I was of noble blood. It was my right to stay but instead I was sent into exile, the horses plodding through mud and drenching rain, through melancholy, to melancholy, as the poet has said.

The servant steadied the Ch'ien-lung bowl on the seat between us and it was then that she confessed-we were being sent away to safety because she had fallen for a splendid Austrian guard and my mother would not have it.

I thought, What has this to do with me?

"You will have the abbe anyway," she said, lighting her little clay pipe and filling the carriage with her dusty smoke.

It is not Odile who is to blame, I thought. It is Bebe.

"Bebe is afraid," I said. "He is afraid Bonaparte will put him to the sword." I had never said such a vile thing in all my life and I waited to be shamed for it, but Odile shifted the Ch'ien-lung onto her lap and clutched it to her stomach as if it were her child.

"Everyone should be afraid," she said. "They are not afraid enough poor creatures."

"You are a poor creature, too, Odile."

And at that she began to laugh. "Aye," she said. "Look at us."

We entered the gates of the Chateau de Barfleur at that time of day when-so dreary, so predictable-no lights were lit and the dark beached mass of chateau bled into the gloom. How I dreaded it, the very air of my home, the dusty smell like that of a reliquary built to house the thigh bone of a tortured saint. I would be the only person of my age.

In the great courtyard we were greeted by Gustave the blacksmith, whom I had imagined to be in Paris, and by Bebe who, to my private shame, was so kind and affectionate toward me. He announced that we were, immediately, to make a bivouac in the unwalled pavilion my father had built beside the pond. We would sleep there and study there. We would botanize.

So Odile was left to take her leeches and grief into the chateau which, with so many of the servants in Paris, must have been a very lonely place indeed. Although, I thought, perhaps they like it, perhaps they have secret balls and grand dinners where they wear my parents' clothes and drink the best of our cellar and perform plays and juggling tricks when Bebe has gone to bed.

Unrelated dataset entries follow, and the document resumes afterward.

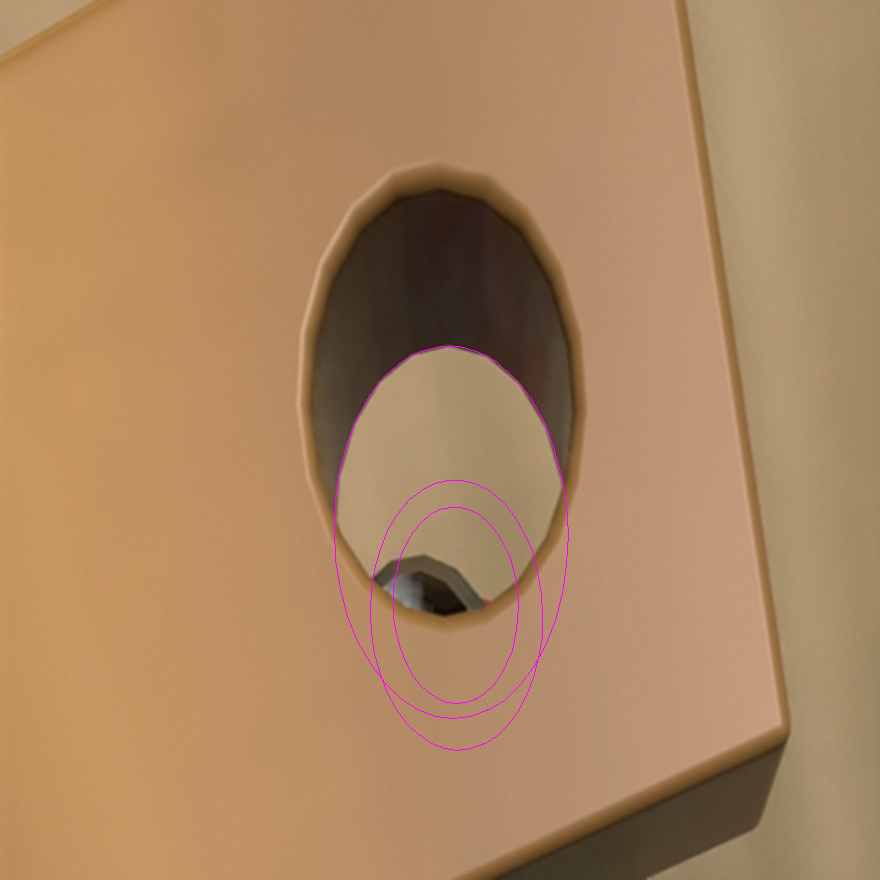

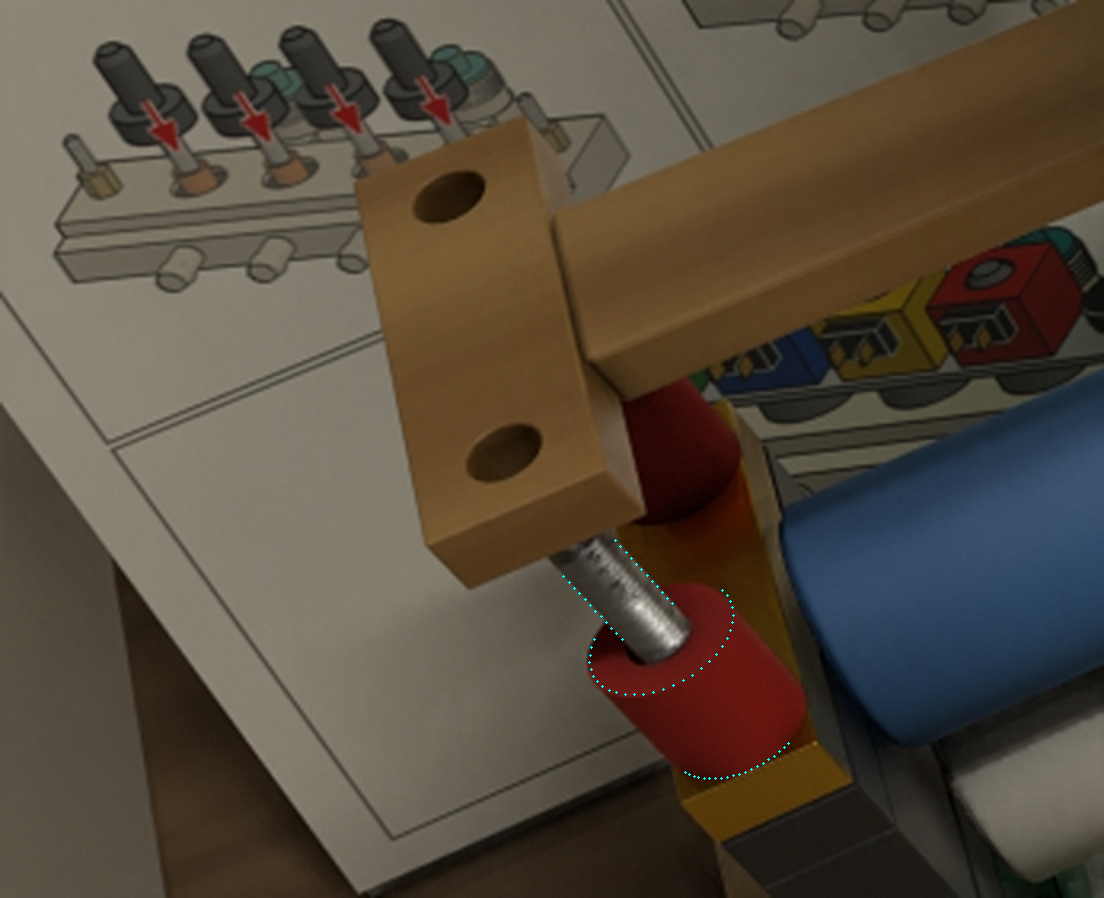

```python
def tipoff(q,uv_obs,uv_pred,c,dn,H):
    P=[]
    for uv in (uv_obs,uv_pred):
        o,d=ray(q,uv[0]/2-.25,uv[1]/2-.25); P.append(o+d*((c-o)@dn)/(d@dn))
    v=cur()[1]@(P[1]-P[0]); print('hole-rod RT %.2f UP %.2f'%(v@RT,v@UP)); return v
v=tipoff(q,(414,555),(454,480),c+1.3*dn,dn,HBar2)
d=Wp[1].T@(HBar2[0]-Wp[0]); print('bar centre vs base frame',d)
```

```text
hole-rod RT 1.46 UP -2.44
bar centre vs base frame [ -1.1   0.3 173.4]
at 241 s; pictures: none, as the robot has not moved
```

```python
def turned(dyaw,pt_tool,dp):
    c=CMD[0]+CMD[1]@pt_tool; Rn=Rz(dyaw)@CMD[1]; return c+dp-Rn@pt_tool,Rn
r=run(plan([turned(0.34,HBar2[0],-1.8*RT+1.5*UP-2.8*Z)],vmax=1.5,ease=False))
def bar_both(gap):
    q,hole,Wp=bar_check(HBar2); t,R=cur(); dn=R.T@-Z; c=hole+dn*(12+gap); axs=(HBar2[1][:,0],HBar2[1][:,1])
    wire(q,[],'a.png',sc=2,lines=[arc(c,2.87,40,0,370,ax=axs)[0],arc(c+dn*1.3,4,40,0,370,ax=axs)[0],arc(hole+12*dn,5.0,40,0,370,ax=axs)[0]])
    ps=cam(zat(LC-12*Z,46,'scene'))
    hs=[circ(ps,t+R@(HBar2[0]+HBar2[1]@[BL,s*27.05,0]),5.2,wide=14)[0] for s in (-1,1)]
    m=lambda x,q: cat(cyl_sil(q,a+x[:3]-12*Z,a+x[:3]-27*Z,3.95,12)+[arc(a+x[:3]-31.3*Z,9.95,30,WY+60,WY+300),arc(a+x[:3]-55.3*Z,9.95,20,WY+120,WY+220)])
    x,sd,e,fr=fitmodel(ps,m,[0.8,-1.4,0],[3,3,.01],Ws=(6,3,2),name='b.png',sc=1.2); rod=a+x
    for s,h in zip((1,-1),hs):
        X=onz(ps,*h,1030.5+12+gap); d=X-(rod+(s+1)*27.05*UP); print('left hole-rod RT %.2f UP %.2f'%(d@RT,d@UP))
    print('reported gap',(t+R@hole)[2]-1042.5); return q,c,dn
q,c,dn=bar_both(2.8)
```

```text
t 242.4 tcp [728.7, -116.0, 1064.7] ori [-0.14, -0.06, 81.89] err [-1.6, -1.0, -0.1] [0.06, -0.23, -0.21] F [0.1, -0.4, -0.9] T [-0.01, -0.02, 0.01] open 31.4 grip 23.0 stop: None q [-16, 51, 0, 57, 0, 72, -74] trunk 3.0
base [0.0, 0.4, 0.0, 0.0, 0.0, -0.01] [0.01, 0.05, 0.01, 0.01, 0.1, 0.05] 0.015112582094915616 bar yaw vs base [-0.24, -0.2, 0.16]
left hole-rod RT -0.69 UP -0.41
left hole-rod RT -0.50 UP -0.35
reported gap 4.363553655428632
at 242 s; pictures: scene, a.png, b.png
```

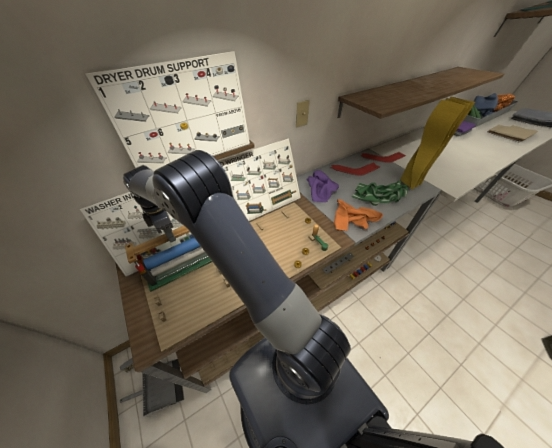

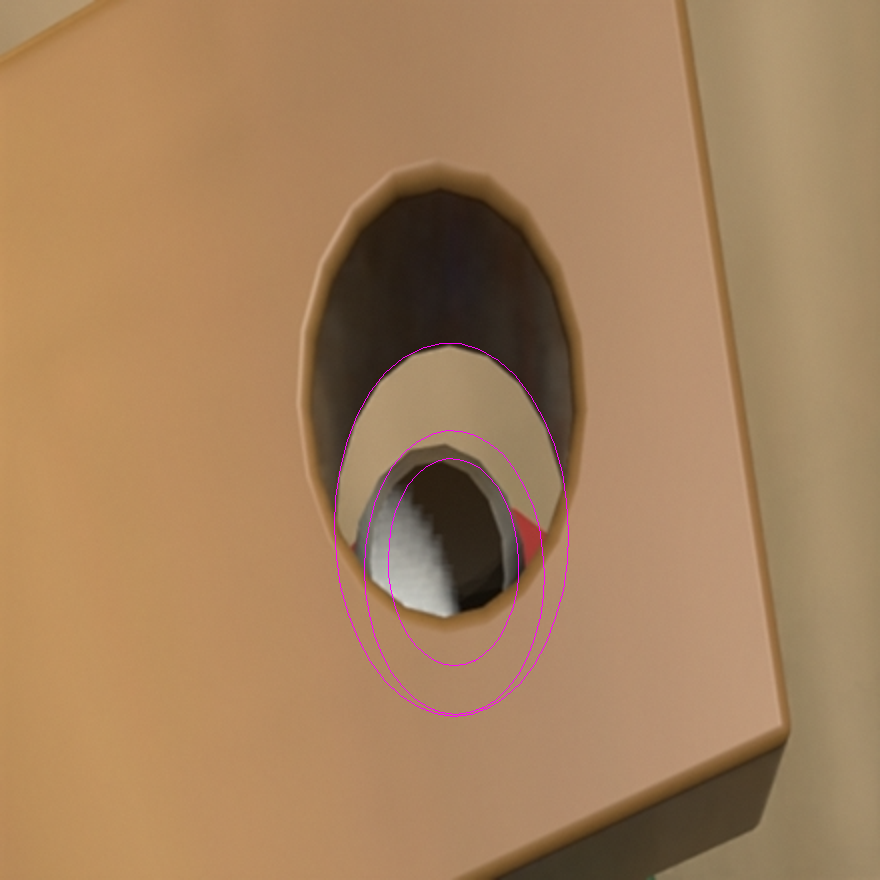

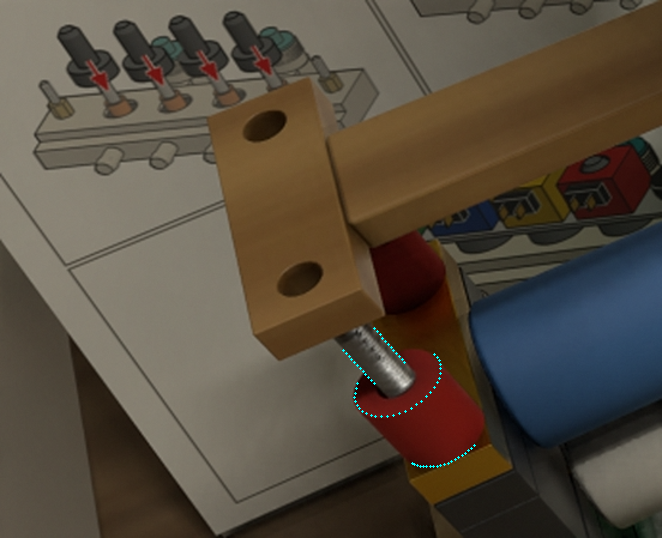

Let them dance, I thought, poor creatures.

But of course there were no dancing parties in the chateau. Or they were not visible. From the pavilion we could see only a single lighted candle in a window below the eaves, a very lonely flame compared to the rushing sparks from Bebe's splendid fire. The rain soon stopped. The sky cleared. We ate grilled rabbit below the great eternal wonder of the stars.

If you had observed Olivier's greasy face in starlight, you might have supposed he had been cured of his bleeding, vomiting, gasping upset. Yet this was a very willful constant child and he did not, not for a moment, forget his king. So while you see young Olivier admire the reflection of the moon in the pond, you must not doubt that he was, even as he turned to smile at the Abbe de La Londe, picturing the royal coach, the spinning wheel hubs decorated with painted suns, the spokes like shining rays ending in the firmament portrayed by the signs of the stars. He was a good boy. He said his prayers. He lay down beneath his uncle de Barfleur's bearskin. He closed his eyes and pictured the great ship of state plowing through the night.